A load generator rate is no longer enough. The live benchmark now keeps every signed transaction envelope, checks admission, waits for the exact committed hash, and records finality from broadcast start to the committed query. At the same time it samples every validator’s process metrics and binds each metrics endpoint to the node identity reported by RPC.
That makes the result harder to earn and much easier to audit.
The four-validator result
On July 12, a fresh four-validator, 20-worker, 20-second live run committed 1,580 of 1,580 zero-fee native transfers at 5ms query cadence. Admission P95 was 0.866ms. Finality measured 241.875ms at P50, 330.774ms at P95, and 396.590ms at P99.
The closed-loop workflow rate was 78.42 committed transactions per second. That is not a saturation-capacity result: each worker waits for commitment before sending its next transfer.
Aggregate validator CPU averaged 1.8325 cores. Peak process RSS across the set was 1,687,814,144 bytes, or 1,609.625 MiB. Individual peaks were 436,371,456, 421,429,248, 411,500,544, and 418,512,896 bytes.
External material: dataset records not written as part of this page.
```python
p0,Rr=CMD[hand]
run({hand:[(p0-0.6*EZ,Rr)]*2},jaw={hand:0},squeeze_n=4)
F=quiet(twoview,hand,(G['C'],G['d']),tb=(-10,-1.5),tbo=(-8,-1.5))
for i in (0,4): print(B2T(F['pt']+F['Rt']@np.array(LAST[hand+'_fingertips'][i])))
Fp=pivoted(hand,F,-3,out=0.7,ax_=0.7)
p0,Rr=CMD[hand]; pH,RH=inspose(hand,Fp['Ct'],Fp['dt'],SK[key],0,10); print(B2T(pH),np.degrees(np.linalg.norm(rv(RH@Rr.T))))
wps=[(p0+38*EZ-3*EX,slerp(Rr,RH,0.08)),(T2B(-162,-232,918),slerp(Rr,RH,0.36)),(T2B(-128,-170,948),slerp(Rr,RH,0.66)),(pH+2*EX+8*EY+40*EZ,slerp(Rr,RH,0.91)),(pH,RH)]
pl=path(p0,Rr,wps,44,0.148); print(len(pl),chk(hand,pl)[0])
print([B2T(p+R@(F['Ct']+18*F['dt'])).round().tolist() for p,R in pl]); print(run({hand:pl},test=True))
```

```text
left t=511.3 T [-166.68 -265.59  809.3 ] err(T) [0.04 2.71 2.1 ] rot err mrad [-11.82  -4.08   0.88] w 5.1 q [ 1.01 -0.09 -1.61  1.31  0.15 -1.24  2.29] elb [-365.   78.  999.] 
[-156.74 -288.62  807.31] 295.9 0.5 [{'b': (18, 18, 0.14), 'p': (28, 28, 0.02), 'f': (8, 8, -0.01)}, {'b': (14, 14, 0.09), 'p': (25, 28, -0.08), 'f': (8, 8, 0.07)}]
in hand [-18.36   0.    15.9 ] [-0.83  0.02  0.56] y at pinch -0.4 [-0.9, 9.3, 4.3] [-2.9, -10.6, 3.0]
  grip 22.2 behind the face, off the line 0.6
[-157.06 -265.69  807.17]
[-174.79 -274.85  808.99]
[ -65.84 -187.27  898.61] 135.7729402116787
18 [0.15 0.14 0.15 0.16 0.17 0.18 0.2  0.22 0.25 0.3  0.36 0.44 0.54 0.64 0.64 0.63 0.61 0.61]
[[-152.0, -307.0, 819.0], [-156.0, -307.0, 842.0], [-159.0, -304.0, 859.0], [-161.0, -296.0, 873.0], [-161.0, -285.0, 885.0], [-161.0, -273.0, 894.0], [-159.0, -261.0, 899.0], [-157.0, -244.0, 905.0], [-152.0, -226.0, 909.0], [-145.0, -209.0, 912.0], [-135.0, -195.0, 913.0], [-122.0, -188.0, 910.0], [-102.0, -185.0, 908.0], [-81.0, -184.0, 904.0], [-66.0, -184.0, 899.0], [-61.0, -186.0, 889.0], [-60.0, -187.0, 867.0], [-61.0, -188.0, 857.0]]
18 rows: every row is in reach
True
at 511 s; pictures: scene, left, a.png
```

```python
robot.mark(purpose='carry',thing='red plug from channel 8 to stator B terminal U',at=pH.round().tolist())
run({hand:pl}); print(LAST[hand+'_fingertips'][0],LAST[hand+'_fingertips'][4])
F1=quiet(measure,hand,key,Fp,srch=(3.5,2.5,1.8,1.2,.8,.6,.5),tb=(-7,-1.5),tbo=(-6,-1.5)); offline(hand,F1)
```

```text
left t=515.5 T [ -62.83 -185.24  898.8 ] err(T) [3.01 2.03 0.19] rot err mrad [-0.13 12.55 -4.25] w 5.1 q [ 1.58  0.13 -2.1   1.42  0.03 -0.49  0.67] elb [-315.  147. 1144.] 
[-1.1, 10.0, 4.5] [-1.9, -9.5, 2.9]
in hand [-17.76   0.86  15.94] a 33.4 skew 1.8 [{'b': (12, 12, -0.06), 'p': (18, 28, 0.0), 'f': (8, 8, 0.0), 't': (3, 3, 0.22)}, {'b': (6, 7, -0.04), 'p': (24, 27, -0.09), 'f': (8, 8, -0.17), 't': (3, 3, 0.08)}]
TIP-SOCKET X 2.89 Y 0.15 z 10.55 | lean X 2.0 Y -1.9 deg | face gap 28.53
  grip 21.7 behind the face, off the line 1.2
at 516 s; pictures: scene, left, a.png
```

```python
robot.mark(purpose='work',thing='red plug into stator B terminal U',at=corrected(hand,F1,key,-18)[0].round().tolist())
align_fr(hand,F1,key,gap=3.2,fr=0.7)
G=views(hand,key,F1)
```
After stopping and restarting the same persisted validator homes, a second 10-second run committed 765 of 765 transfers at the same 5ms query cadence. It recorded 360.896ms P95 finality and a lower aggregate RSS peak of 1,232,338,944 bytes.
Both runs passed the 500ms P95 finality target and stayed below the 2 GiB aggregate validator-set memory boundary. Both used zero native transfer fees.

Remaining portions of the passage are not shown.